Household size can explain 40% of the variance in cumulative COVID-19 incidence across Europe
Seba Contreras, Philipp Dönges, Maciej Filinski, Joel Wagner, Viktor Bezborodov, Marcin Bodych, Barbara Pabjan, Franciszek Rakowski, Jan Pablo Burgard, Tyll Krueger, Viola Priesemann
TL;DR
The study asks how household size structures modulate COVID-19 spread across Europe. It develops a framework that separates out-household from within-household transmission, introducing the boost factor $\mathcal{B}$ and the household reproduction number $\mathcal{R}_H$, linking prevalence to the out-household reproduction number $\bar{R}_{\rm out}$. Using country-specific CIFRs, gamma-extended deaths, and Eurostat household distributions, it finds that the effective household size $\eta^{*}$ explains about 40.6% of the variance in cumulative incidence across 34 European countries (95% CI: [14.7%, 46.1%]); the observed prevalence strongly correlates with $\eta^{*}$ (Pearson $r = 0.69$, $p = 4.2\times 10^{-6}$). The findings imply that larger household structures act as a structural disadvantage, requiring stronger cross-household NPIs to achieve comparable containment, and show that household structure can confound associations with development indices like the HDI, underscoring the need to account for structural demographics in pandemic policy.
Abstract
Household size impacts the spread of respiratory infectious diseases: Larger households tend to boost transmission by acquiring external infections more frequently and subsequently transmitting them back into the community. Furthermore, mandatory interventions primarily modulate contagion between households rather than within them.

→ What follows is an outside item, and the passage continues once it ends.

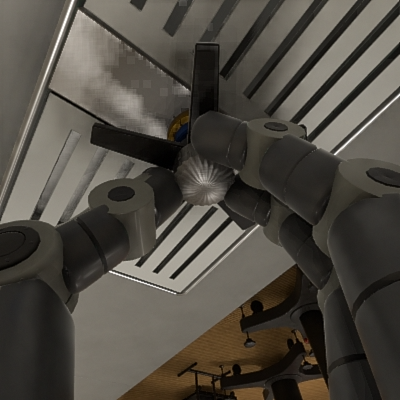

We developed an approach to quantify the role of household size in epidemics by separating within-household from out-household transmission, and found that household size explains 41% of the variability in cumulative COVID-19 incidence across 34 European countries (95% confidence interval: [15%, 46%]). The contribution of households to the overall dynamics can be quantified by a boost factor that increases with the effective household size, implying that countries with larger households require more stringent interventions to achieve the same levels of containment. This suggests that households constitute a structural (dis-)advantage that must be considered when designing and evaluating mitigation strategies.